Some simple API functions and command-line tools for interacting with JIRA.

Setup

All the tools and functions here need your specific information from a jira.config file in your home directory, so you have to do this setup before anything can be used:

  • run jira-example-config --install to install an example config file (you can run it without --install to see the contents of what would be installed. (If you already have a jira.config in your home directory, this script will not overwrite it.)

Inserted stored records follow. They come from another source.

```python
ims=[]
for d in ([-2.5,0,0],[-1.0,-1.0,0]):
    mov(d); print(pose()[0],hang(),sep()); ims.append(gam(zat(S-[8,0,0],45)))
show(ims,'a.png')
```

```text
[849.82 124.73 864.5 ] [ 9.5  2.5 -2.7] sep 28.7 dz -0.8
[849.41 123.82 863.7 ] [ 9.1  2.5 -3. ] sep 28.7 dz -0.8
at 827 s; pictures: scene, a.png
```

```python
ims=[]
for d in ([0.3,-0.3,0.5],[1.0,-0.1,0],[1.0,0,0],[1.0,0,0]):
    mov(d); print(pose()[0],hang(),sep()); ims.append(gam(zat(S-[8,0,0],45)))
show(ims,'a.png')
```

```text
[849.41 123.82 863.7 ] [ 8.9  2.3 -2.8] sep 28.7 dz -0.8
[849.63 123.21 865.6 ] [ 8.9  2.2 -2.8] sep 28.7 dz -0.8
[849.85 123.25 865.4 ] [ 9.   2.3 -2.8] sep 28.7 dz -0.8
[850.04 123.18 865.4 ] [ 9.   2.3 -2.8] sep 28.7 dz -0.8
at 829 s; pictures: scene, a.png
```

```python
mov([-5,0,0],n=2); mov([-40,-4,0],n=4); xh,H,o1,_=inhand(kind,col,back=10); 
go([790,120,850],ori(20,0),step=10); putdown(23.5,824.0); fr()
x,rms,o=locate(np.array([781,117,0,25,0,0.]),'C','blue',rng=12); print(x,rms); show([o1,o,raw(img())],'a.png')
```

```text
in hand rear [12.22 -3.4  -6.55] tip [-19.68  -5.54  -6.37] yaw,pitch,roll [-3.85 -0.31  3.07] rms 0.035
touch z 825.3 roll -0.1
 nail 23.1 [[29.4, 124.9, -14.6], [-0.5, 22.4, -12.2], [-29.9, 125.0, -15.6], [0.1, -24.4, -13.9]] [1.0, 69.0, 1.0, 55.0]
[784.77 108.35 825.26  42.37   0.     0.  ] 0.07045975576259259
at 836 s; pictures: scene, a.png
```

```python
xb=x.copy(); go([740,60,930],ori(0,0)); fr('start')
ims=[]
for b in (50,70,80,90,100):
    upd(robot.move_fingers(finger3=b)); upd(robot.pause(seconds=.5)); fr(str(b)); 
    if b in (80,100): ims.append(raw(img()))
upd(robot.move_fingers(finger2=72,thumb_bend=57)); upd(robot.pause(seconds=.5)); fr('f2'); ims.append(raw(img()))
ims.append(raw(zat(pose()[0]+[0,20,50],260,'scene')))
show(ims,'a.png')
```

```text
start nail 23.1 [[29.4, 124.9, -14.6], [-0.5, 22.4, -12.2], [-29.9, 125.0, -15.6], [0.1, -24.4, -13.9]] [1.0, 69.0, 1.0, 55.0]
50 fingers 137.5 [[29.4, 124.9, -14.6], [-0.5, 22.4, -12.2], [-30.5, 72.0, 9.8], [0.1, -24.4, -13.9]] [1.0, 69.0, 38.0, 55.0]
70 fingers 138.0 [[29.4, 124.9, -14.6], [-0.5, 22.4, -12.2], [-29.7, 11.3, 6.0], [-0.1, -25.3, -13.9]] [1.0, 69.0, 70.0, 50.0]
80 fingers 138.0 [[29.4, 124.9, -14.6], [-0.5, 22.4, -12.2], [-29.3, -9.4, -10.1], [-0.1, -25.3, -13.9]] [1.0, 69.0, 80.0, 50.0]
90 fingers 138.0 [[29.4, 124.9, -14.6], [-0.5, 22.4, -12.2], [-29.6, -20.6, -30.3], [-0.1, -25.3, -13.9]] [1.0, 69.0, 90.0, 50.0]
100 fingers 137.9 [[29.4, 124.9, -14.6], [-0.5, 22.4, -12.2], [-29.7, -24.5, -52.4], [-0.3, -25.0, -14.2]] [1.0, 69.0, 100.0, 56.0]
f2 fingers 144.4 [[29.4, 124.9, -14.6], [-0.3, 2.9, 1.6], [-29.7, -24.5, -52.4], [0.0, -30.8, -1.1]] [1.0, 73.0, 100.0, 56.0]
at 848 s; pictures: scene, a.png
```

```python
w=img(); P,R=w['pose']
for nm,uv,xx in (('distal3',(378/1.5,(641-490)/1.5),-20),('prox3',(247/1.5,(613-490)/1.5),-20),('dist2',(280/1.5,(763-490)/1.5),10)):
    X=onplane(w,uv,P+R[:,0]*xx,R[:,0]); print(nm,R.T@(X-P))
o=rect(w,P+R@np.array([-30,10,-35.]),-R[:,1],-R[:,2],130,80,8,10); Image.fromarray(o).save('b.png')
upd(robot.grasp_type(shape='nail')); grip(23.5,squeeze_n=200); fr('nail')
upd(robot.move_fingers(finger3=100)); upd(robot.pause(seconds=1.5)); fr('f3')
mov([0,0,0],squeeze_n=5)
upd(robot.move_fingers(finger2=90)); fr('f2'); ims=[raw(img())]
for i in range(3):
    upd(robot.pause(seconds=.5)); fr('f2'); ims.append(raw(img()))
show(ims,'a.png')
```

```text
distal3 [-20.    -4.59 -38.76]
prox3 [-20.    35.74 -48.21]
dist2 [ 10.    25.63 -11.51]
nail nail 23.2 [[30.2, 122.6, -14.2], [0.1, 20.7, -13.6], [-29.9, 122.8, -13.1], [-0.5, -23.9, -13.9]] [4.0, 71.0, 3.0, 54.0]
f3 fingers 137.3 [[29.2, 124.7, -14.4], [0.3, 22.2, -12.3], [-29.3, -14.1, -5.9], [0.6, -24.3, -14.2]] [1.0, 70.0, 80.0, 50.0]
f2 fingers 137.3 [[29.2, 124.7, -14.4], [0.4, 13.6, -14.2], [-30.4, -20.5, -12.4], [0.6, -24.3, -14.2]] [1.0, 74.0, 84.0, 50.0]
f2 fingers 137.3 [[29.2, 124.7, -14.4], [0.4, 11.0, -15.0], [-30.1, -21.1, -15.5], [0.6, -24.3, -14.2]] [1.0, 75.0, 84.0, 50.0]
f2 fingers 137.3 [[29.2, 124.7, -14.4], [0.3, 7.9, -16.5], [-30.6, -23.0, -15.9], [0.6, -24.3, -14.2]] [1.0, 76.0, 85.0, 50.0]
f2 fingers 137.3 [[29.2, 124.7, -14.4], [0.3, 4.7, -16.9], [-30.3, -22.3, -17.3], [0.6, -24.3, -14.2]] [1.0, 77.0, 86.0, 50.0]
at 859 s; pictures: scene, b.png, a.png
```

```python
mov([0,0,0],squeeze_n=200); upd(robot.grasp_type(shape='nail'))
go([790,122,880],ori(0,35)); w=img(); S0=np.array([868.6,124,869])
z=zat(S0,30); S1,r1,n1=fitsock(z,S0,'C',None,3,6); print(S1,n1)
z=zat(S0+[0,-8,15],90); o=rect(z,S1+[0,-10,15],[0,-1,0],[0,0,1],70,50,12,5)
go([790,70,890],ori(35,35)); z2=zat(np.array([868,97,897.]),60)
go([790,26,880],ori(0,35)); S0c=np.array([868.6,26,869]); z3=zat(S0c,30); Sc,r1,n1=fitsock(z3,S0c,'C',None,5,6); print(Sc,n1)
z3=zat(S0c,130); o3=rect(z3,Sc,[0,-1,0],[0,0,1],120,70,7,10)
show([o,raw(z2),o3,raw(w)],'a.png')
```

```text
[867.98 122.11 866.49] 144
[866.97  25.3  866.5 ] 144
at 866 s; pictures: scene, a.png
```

  • Fill out the values in the config file with your appropriate data (see the comments in that file for guidance).

Command-Line Tools

jira-example-config can install an example config file for you, see above.

jira-make-linked-issue makes a new JIRA issue that is linked to an exisiting issue; the new issue’s fields can be set from defaults in your jira.config or those values can be overridden on the command line. See --help on this command for all the command line options, and the comments in jira.config for setting the defaults.

jira-add-comment adds a comment to a JIRA issue. The jira.config file is needed to authenticate to JIRA. No other data from the jira.config file is used by this commmand. See --help on this command for details. You can also use - as your comment and jira-add-comment will read the comment from stdin instead. Note that if you use - interactively, you cannot edit your comment before it is posted.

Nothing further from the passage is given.